Review of wildfire modeling considering effects on land surfaces

Abstract

Wildfires are part of the natural cycle of life in vegetated regions. The apparent increase in size and frequency of recent years reflects land management legacy, expansion of human activity, and changes in climatic conditions. The primary objectives of the review are: (1) to introduce hydrologists, soil scientists and ecologists to principles and advances in modeling of wildfire dynamics and rates of spread to improve understanding of capabilities and limitations offered by modern wildfire models; (2) to highlight persistent omissions of wildfire effects on soil processes and how soil and hydrology communities can harness wildfire models to bridge these gaps and provide the necessary boundary conditions for quantifying thermal alterations of soils. The review aims to enhance cross-disciplinary understanding critical for advancing quantitative representation of wildfire impacts on soil and hydrologic processes and formulating boundary conditions for subsequent hydro-ecological recovery of fire-affected landscapes. The review presents key elements used to represent wildfire characteristics, processes and metrics considered in wildfire science.

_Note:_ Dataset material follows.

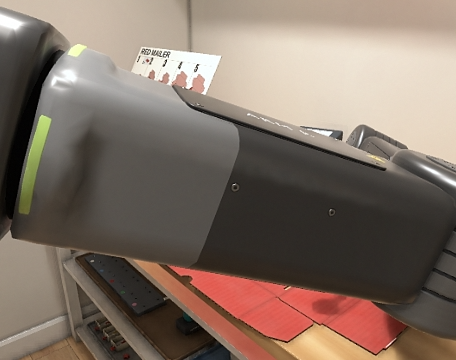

We then provide an overview of wildfire modeling approaches and models used for research and for prescribed burning planning that include wildfire behavior models, semi-physical and mechanistic large eddy simulation models. We highlight key features and assumptions, and common applications of each class of models and their inputs (spatially resolved databases of fuel maps, digital elevation, land cover, and weather). The second section of the review proposes a path towards building a systematic framework for quantifying soil, ecological and hydrological wildfire-induced alterations to parameterize post-fire hydrologic responses and predict landscape recovery rates across seasonal to climatic time scales.